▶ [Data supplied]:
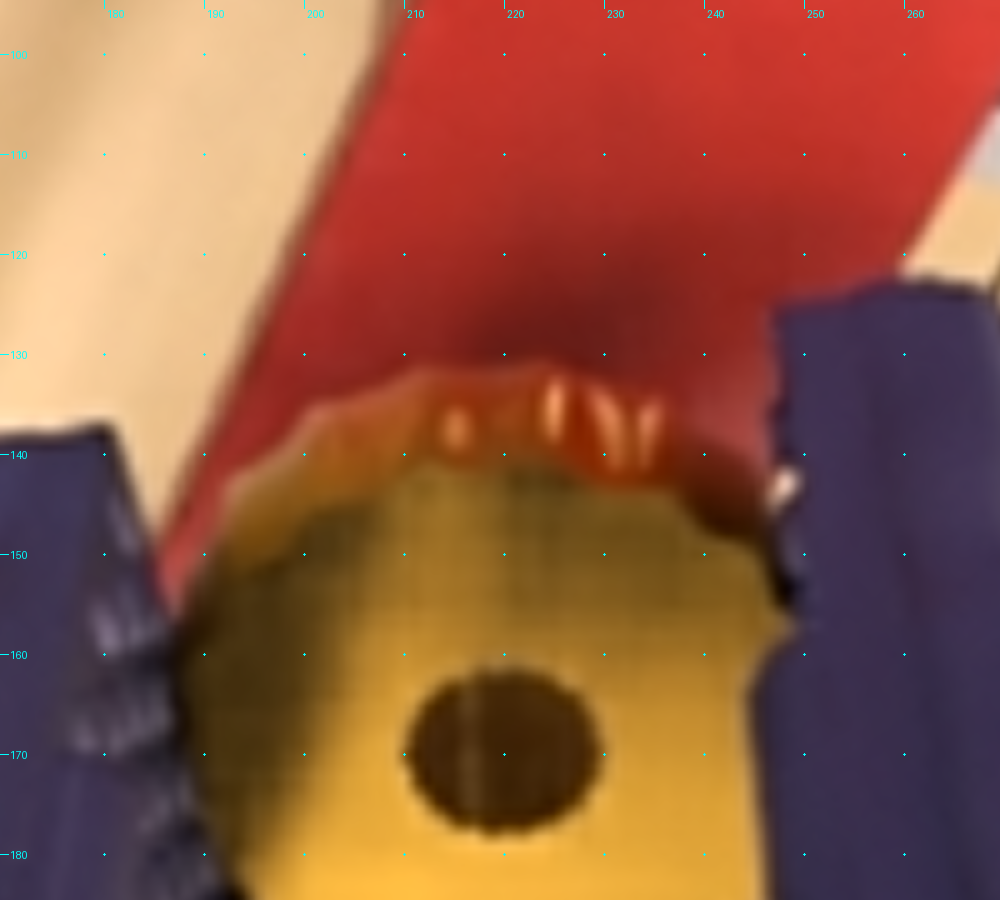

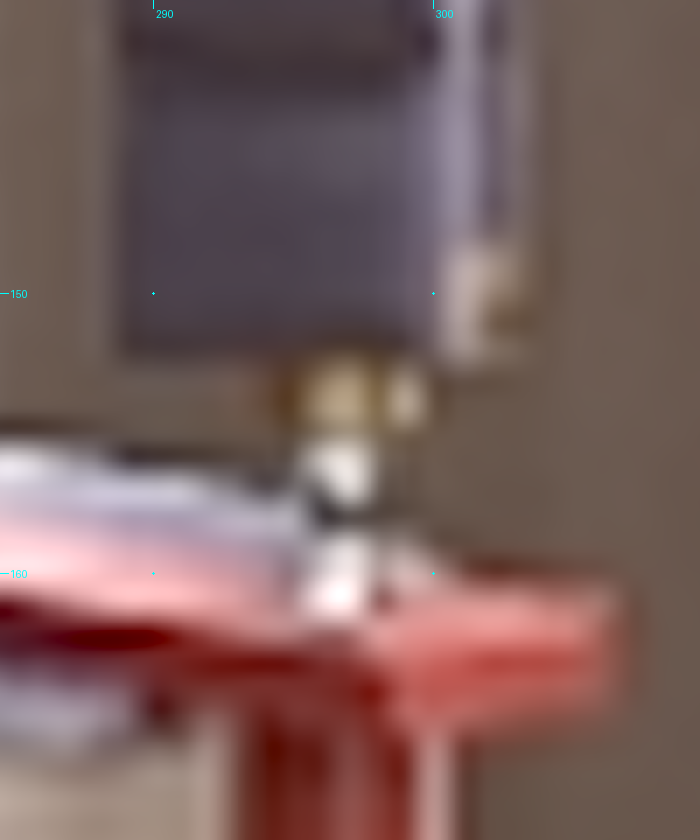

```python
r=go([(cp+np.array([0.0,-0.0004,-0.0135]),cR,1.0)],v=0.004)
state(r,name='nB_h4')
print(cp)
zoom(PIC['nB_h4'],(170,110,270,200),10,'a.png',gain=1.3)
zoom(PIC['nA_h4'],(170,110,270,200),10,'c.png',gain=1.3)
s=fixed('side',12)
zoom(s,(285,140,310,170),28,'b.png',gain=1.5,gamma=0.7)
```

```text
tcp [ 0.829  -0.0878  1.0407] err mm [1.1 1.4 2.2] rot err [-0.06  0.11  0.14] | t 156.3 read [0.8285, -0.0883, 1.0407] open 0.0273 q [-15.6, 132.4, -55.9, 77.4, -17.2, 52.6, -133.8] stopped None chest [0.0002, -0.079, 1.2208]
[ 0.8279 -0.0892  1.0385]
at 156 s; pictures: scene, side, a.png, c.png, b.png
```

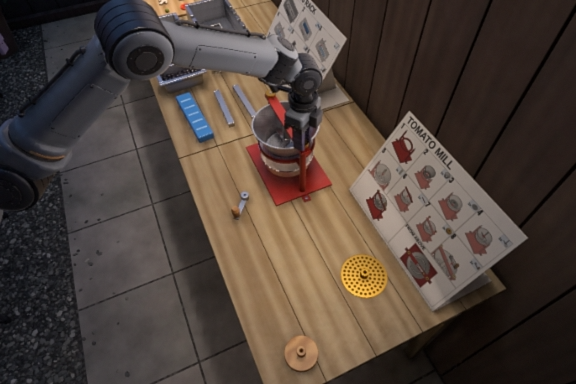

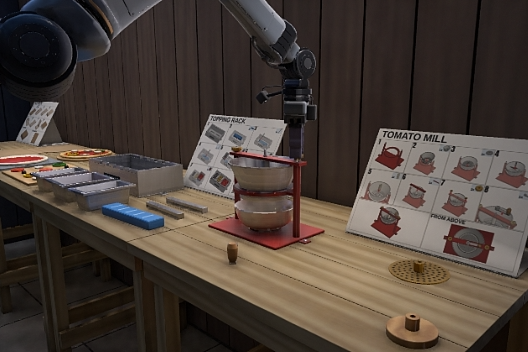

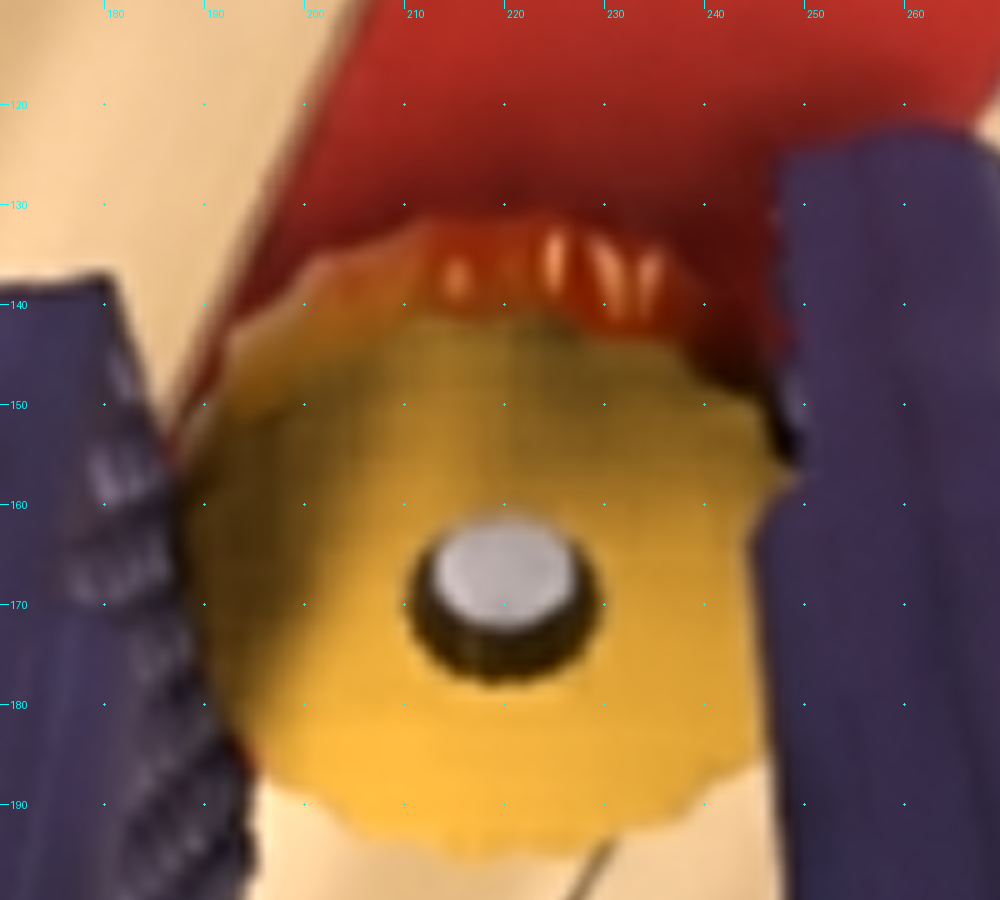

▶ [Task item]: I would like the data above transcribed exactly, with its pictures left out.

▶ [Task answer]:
```python
r=go([(cp+np.array([0.0,-0.0004,-0.0135]),cR,1.0)],v=0.004)
state(r,name='nB_h4')
print(cp)
zoom(PIC['nB_h4'],(170,110,270,200),10,'a.png',gain=1.3)
zoom(PIC['nA_h4'],(170,110,270,200),10,'c.png',gain=1.3)
s=fixed('side',12)
zoom(s,(285,140,310,170),28,'b.png',gain=1.5,gamma=0.7)
```

```text
tcp [ 0.829  -0.0878  1.0407] err mm [1.1 1.4 2.2] rot err [-0.06  0.11  0.14] | t 156.3 read [0.8285, -0.0883, 1.0407] open 0.0273 q [-15.6, 132.4, -55.9, 77.4, -17.2, 52.6, -133.8] stopped None chest [0.0002, -0.079, 1.2208]
[ 0.8279 -0.0892  1.0385]
at 156 s; pictures: scene, side, a.png, c.png, b.png
```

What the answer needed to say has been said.